I’ve heard it said before that the rain bow is like a bow — what you use with an arrow. And when a bow is hung up, like a rain bow, it is a sign of peace. God’s bow – God’s violence – is hung up. A new way of dealing with evil on earth will have to be used, now.

I’ve also heard of rainbows being like a bridge, connecting heaven and earth. It symbolizes how we affect one another. What happens in heaven changes things on earth, and what happens on earth changes things in heaven. God promises to keep that in mind, and to be with us working together.

In our communion, we ask God to make God’s church — which is all of us — a rainbow of hope in an uncertain world. When there are clouds, and doubts, and flooding rains… we are the rainbow that says this will not last forever. There is still hope. Even in the most violent, most awful, most terrifying situations… what is will not always be. We can keep hope.

We know humanity needed saved again. And again and again. And God intercedes in and finds new ways to address the evil.

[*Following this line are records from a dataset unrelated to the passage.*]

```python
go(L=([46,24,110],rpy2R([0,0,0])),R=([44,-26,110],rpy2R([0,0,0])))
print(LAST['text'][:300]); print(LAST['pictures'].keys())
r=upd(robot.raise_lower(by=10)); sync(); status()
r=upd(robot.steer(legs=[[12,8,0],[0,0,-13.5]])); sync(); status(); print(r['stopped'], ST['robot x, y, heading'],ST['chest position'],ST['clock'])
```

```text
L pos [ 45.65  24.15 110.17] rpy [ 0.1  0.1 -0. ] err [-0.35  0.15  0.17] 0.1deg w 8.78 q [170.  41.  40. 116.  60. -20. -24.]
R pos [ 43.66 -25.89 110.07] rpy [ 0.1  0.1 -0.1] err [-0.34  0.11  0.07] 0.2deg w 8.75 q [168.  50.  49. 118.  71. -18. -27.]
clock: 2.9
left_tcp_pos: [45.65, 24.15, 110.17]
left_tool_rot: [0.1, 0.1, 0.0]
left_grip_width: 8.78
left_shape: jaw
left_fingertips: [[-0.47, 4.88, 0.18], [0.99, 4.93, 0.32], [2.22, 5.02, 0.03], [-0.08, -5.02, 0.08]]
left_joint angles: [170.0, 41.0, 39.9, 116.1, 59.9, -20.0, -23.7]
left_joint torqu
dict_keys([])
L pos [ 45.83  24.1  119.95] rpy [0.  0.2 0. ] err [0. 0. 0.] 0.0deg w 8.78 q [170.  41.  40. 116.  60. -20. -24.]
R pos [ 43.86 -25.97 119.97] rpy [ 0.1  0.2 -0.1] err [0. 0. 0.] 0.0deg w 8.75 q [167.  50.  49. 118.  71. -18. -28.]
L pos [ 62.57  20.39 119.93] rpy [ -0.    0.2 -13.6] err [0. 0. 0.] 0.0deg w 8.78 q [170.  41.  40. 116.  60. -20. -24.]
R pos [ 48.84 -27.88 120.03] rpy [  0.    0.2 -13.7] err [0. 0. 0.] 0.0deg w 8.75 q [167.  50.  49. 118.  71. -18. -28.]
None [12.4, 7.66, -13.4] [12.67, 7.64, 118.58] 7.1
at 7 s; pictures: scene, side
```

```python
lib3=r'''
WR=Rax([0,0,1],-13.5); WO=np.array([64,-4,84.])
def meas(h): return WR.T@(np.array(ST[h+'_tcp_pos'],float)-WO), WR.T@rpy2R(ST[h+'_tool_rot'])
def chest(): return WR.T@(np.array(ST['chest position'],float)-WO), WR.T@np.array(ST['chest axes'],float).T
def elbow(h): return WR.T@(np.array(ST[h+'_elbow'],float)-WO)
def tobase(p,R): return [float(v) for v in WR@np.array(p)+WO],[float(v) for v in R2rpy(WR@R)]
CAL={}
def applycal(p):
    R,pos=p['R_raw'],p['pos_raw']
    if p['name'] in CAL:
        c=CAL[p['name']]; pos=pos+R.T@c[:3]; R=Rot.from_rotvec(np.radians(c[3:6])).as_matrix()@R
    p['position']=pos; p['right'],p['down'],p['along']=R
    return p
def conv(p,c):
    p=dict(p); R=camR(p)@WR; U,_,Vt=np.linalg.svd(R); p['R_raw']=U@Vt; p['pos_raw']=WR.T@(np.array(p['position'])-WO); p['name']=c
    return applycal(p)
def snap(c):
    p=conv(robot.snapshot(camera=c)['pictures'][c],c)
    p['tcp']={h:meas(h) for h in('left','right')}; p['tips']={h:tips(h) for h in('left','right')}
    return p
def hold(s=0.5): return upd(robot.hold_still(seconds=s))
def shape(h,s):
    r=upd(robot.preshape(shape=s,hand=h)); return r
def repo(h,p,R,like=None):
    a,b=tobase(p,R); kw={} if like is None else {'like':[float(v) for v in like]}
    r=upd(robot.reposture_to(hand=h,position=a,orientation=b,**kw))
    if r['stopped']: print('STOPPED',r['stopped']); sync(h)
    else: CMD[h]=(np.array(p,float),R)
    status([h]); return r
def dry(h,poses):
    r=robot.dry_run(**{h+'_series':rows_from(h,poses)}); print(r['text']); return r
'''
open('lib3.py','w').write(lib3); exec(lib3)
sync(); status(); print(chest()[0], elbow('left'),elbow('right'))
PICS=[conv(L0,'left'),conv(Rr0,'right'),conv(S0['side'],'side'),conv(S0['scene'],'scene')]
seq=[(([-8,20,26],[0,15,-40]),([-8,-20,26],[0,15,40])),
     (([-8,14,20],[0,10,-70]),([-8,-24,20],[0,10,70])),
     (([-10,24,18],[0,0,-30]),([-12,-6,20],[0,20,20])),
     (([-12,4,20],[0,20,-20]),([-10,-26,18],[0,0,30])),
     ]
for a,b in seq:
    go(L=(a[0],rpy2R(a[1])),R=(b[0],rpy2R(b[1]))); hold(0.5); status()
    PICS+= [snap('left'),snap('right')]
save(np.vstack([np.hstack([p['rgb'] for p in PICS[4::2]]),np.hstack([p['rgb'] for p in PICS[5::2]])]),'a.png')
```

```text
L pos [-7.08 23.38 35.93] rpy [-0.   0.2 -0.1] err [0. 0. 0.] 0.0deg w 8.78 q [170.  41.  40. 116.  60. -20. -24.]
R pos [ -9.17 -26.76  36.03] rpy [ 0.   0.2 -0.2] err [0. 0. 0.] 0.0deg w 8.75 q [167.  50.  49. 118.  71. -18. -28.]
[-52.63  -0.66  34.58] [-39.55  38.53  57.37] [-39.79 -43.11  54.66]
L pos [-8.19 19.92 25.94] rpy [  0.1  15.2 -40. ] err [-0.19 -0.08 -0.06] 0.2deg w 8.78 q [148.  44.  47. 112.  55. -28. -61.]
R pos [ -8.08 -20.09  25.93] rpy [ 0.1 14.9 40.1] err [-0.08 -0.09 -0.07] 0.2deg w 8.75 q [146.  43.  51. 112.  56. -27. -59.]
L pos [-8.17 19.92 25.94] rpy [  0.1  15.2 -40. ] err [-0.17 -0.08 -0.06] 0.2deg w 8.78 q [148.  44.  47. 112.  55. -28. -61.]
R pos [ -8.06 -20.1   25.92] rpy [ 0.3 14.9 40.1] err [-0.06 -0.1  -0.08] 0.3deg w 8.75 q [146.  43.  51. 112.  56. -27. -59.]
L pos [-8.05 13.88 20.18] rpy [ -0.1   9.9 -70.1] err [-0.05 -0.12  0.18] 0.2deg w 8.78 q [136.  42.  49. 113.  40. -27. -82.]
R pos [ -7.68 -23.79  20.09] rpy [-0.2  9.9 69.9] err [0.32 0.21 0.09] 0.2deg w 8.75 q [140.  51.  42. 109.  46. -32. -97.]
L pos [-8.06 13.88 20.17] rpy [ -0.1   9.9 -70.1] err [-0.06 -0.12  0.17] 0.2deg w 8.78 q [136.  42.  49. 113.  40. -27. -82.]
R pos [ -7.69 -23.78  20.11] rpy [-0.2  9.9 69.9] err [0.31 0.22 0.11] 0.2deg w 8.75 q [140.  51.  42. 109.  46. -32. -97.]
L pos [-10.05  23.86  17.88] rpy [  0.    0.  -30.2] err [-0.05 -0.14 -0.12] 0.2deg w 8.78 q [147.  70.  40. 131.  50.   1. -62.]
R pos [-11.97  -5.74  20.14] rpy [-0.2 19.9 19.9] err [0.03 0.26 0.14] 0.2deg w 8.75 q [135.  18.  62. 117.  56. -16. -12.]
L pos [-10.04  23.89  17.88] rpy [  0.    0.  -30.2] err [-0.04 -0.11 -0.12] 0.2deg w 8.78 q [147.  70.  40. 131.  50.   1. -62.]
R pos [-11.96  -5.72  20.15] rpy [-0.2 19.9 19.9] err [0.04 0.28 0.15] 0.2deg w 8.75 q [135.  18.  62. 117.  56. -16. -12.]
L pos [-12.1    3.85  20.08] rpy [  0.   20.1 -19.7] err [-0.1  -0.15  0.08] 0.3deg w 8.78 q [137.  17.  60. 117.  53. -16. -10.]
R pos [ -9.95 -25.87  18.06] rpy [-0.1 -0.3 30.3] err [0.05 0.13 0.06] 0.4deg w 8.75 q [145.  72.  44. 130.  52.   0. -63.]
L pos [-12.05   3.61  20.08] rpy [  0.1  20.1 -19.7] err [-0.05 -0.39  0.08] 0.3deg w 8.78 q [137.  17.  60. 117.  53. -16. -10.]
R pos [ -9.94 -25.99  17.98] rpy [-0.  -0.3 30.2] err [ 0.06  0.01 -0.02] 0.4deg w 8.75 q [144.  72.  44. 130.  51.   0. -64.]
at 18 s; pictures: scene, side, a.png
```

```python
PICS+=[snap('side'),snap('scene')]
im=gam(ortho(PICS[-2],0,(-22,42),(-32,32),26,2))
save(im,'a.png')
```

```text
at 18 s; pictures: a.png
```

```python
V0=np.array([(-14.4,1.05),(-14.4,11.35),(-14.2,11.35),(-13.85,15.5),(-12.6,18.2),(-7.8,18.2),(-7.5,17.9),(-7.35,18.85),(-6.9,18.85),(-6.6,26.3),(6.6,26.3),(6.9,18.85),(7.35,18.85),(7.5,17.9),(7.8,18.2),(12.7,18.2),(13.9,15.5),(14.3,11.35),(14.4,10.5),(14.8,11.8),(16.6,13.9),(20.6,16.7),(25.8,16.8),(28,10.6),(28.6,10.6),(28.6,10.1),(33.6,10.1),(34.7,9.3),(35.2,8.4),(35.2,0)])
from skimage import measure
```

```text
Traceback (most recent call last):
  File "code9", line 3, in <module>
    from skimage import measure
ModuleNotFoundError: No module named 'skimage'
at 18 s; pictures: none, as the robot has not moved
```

Consider Moses. Just like Noah, water is used to save Moses from evil, but the water doesn’t cover the earth. But just like Noah, Moses is saved by an ark. (That’s the word used for his little basket!) And like Noah, Moses is given a new covenant… this one not sealed with a rainbow but written on stone tablets and seal with blood of an animal and put in — here’s that word again! — an ark. This ark is to carry the tablets and be the movable house for God.

And consider Jesus. Like Noah, and like Moses, water plays a major part in Jesus’ life. The water of baptism. The water turned into wine. The water Jesus stills and walks upon. There is no ark in Jesus’ story, and Jesus doesn’t refer to himself as an ark… but he is, in a way. He is protecting, carrying, humanity from evil and into the newest creation of God. Jesus does tell us the newest covenant is sealed not with stones or animals or rainbows – but with Jesus’ own blood: “This cup is the new covenant in my blood, which is poured out for you.”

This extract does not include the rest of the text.